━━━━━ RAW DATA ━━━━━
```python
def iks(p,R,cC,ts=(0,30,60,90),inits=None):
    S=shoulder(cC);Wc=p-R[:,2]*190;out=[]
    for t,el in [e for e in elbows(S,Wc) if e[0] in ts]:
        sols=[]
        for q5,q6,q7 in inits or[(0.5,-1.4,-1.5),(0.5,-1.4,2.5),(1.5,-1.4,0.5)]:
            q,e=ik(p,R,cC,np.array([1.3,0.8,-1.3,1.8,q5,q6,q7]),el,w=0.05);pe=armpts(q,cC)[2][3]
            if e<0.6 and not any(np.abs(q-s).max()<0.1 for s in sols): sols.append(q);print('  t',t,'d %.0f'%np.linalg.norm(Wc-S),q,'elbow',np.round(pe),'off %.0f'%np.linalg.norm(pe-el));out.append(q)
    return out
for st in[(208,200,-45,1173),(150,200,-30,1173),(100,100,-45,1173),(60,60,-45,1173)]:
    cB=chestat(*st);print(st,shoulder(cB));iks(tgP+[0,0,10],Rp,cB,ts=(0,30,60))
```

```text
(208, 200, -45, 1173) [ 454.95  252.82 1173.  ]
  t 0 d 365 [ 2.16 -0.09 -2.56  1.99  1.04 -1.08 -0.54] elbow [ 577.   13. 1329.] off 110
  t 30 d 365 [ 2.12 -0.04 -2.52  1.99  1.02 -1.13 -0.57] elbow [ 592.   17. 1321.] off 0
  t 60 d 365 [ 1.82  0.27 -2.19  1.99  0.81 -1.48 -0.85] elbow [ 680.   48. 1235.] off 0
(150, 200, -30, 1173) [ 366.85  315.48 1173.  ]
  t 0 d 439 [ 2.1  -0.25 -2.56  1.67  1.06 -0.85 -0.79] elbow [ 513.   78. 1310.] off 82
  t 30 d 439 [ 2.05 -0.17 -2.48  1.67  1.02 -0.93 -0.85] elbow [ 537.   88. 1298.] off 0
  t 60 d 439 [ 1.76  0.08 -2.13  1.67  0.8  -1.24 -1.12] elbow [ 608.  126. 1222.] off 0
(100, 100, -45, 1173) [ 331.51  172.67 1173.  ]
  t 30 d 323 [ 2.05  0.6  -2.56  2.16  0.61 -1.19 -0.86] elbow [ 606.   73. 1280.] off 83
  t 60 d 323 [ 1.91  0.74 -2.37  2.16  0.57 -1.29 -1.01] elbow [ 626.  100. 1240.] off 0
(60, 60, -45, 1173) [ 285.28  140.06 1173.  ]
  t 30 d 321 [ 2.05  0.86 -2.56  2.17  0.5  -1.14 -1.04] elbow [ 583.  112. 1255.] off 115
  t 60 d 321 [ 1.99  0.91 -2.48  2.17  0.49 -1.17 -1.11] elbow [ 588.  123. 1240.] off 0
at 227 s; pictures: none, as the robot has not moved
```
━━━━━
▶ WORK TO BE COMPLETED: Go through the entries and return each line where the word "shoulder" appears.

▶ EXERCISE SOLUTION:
    S=shoulder(cC);Wc=p-R[:,2]*190;out=[]
    cB=chestat(*st);print(st,shoulder(cB));iks(tgP+[0,0,10],Rp,cB,ts=(0,30,60))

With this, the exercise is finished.